To overcome these challenges, the researchers designed a robot specifically for dynamic field conditions. Its gantry-style chassis features a sliding column mechanism powered by electric push rods, allowing the wheel track to adjust steplessly between 1400 and 1600 mm. This adaptability ensures compatibility with a variety of crop row spacings. High ground clearance helps prevent crop damage during operation, while a cross-row walking mode reduces soil compaction. Steering is based on an Ackermann kinematic model, which supports smooth, stable movement across uneven terrain.

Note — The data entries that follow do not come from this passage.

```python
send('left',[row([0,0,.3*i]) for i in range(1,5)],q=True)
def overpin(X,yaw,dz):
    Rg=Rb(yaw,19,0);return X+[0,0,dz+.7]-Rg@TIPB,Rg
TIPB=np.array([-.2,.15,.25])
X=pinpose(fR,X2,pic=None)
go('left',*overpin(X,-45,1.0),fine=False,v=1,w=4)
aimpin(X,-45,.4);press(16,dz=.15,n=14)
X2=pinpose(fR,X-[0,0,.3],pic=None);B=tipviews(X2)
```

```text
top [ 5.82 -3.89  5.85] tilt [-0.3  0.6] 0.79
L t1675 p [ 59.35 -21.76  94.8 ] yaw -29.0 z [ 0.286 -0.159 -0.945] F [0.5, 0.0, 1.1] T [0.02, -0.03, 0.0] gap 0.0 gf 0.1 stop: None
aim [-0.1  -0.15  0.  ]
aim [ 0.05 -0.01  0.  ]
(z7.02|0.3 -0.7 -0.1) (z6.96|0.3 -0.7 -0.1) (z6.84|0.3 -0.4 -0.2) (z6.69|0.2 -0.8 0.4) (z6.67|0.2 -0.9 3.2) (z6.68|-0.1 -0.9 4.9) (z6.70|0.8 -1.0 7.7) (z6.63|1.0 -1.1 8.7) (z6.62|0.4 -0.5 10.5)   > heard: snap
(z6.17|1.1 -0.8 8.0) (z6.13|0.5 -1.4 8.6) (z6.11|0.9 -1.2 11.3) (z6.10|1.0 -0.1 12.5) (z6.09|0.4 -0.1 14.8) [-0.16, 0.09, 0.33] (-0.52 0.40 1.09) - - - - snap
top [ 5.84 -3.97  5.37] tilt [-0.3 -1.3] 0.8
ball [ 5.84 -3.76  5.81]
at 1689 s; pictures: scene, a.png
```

Integrated Design for Precision Sensing and Control
A standout feature of the system is its six-degree-of-freedom sensor gimbal, capable of carrying up to 10 kilograms. Using electric actuators and servo motors, the gimbal provides precise adjustments in height and angle, making it possible to gather consistent, high-resolution data across different sensor types—including RGB, multispectral, and thermal.
To bring this data together, the team developed a novel pixel-level image fusion method. Leveraging Zhang’s calibration and feature point extraction algorithms, they generated a homography matrix that aligns images from different sensors within a shared field of view. This ensures that the robot can collect synchronized, accurately registered data in a single pass, eliminating the need for manual post-alignment and improving analysis efficiency.
The robot is operated through an STM32-based motion controller and a remote Android GUI. An onboard industrial computer handles sensor operation and edge computing tasks, enabling real-time processing and reducing the burden of downstream data handling.
Field Testing and Results
To validate the robot’s performance, the team conducted field trials in both dry and paddy field conditions. The adjustable chassis performed smoothly, with the wheel track adjusting at a speed of 19.8 mm per second. The sensor gimbal was fast and accurate, achieving 30° of angular adjustment in under one second.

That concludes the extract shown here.